Астафьев лежит на кровати, подложив под живот подушку, что-то пишет. Рядом на табуретке телефон.

– Жорж! Голубчик!! Вернулись! – Он расплывается в улыбку и протягивает свою нежную, пухлую руку. – Здоровы, как бык?

– Как видите.

– А мне вот не повезло. Полк немцев гонит, а я телефонным мальчиком, донесения пишу.

– Что ж, не так уж плохо. Спокойнее историю писать.

– Как сказать… Да вы садитесь, телефон на пол поставьте, рассказывайте. – Он пытается повернуться, но морщится и ругается. – Седалищный нерв задет, боль адская.

– Война, ничего не поделаешь. А где наши?

– В городе, Жорж, в городе, в самом центре. Первый батальон к вокзалу прорывается. Фарбер только что звонил – гостиницу блокируют около мельницы. С полсотни эсэсовцев засели там, не сдаются. Да вы садитесь.

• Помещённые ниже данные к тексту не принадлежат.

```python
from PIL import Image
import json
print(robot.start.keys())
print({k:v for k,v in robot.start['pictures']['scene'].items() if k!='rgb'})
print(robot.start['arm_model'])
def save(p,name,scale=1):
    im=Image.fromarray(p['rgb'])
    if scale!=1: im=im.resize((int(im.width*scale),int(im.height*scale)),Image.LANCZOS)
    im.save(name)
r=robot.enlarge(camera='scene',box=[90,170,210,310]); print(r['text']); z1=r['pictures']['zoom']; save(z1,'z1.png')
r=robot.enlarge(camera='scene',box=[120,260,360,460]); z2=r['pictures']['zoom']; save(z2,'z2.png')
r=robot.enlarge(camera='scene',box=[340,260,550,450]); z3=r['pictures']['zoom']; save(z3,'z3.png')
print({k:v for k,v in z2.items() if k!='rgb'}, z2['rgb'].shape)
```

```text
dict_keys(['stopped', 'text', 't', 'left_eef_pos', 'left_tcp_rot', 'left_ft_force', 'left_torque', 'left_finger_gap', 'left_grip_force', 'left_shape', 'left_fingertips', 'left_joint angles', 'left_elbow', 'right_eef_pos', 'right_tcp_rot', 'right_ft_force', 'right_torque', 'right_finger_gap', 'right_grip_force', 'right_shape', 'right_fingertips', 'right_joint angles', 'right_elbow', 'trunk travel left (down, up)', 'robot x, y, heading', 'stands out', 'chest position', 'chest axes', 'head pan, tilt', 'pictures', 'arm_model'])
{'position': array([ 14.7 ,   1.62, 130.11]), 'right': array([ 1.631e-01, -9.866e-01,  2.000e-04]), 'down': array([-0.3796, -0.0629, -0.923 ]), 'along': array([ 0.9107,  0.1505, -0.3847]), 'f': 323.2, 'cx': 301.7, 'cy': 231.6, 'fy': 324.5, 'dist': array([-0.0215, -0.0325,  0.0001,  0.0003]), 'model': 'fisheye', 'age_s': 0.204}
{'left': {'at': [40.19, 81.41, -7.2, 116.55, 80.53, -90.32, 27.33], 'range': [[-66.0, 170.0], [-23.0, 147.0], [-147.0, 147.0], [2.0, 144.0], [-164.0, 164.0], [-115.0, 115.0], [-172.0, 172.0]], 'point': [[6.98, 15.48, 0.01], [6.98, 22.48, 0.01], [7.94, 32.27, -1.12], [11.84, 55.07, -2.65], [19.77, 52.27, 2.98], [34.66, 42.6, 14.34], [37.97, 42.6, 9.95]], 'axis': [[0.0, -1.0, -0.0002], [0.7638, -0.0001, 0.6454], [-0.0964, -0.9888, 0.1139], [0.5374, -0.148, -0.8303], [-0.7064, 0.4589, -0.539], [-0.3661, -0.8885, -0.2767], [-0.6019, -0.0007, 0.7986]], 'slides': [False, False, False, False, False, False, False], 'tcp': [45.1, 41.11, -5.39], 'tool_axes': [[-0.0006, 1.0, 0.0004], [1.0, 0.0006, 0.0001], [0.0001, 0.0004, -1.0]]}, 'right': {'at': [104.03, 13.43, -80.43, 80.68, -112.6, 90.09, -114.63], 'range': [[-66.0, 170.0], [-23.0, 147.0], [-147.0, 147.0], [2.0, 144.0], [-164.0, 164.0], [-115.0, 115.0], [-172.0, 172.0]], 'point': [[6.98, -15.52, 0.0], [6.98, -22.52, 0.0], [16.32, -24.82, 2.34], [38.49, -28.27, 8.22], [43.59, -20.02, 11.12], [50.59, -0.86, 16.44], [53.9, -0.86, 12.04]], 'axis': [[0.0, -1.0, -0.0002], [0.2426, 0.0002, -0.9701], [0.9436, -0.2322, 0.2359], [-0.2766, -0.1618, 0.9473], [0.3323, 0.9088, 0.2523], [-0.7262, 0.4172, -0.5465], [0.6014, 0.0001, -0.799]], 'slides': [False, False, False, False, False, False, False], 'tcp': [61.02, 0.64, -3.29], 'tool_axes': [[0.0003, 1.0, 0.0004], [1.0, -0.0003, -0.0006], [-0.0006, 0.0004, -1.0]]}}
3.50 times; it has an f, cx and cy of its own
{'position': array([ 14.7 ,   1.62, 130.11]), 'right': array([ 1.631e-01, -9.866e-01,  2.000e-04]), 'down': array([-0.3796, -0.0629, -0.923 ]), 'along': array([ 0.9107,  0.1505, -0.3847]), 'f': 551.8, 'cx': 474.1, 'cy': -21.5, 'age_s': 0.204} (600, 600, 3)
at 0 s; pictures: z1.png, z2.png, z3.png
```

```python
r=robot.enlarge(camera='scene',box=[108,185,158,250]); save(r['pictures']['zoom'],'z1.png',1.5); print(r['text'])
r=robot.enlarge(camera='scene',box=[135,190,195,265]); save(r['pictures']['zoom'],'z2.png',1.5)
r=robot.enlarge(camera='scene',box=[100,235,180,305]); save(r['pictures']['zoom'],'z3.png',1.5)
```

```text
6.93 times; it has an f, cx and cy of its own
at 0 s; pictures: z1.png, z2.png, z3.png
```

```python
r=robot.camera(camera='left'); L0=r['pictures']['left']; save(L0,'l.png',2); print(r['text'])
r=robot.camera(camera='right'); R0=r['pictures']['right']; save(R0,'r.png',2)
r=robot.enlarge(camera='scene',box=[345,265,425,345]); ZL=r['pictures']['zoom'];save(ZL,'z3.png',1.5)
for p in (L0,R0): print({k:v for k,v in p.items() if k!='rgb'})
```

– Спасибо. А Ширяев, Лисагор где?

– Там. Все там. С утра в наступление перешли. Курить не хотите? Немецкие, трофейные… -Он протягивает аккуратную зеленую коробочку с сигаретами.

– Не люблю. В горле першит от них. А это что – тоже трофей? – На столе громадный, сияющий перламутром аккордеон.

– Трофей. Ширяеву Чумак подарил. Там их, знаете, сколько!

– Ну, ладно, я пойду.

– Да вы посидите, расскажите, как там в тылу.

– В другой раз как-нибудь. Мне Ширяев нужен. Астафьев улыбается.

– Трофеи боитесь прозевать?

– Вот именно.

Астафьев приподымается на локте.

– Жоржик, голубчик… Если попадется фотоаппарат, возьмите на мою долю.

– Ладно.

– «Лейку» лучше всего. Вы понимаете в фотографии? Это вроде нашего «Фэда».

– Ладно.

– И бумаги… И пленку… Там, говорят, много ее. И часики, если попадутся. Хорошо? Ручные лучше…

– 30 -

К вечеру я совсем уже пьян. От воздуха, солнца, ходьбы, встреч, впечатлений, радости. И от коньяка. Хороший коньяк! Тот самый, чумаковский, шесть звездочек.

Чумак наливает стакан за стаканом.

– Пей, инженер, пей! Отучился небось за четыре месяца. Манные кашки все там жевали, бульончики. Пей, не жалей… Заслужили!

Мы лежим в каком-то разрушенном доме, – не помню уже, как сюда попали. Чумак, Лисагор, Валега, конечно. Лежим на соломе, Валега в углу курит свою трубочку, сердитый, насупившийся. Моим поведением он положительно недоволен. Что ж это такое в конце концов – шинель командирскую, перешитую, с золотыми пуговицами, в госпитале оставил, а взамен какую-то солдатскую, по колено, принес. Куда ж это годится! И сапоги кирзовые, голенища широкие, подошвы резиновые.

– Я вам хромовые там достал, – мрачно заявил он при встрече, неодобрительно осмотрев меня с ног до головы. – В блиндаже… Подъем только низкий…

Я оправдывался, как мог, но прощения так, кажется, и не заслужил.

– Пей, пей, инженер, – подливает все Чумак, – не стесняйся…

Лисагор перехватывает кружку.

– Ты мне его не спаивай. Мы сегодня в Тридцать девятую приглашены. Налегай, Юрка, на масло. Налегай.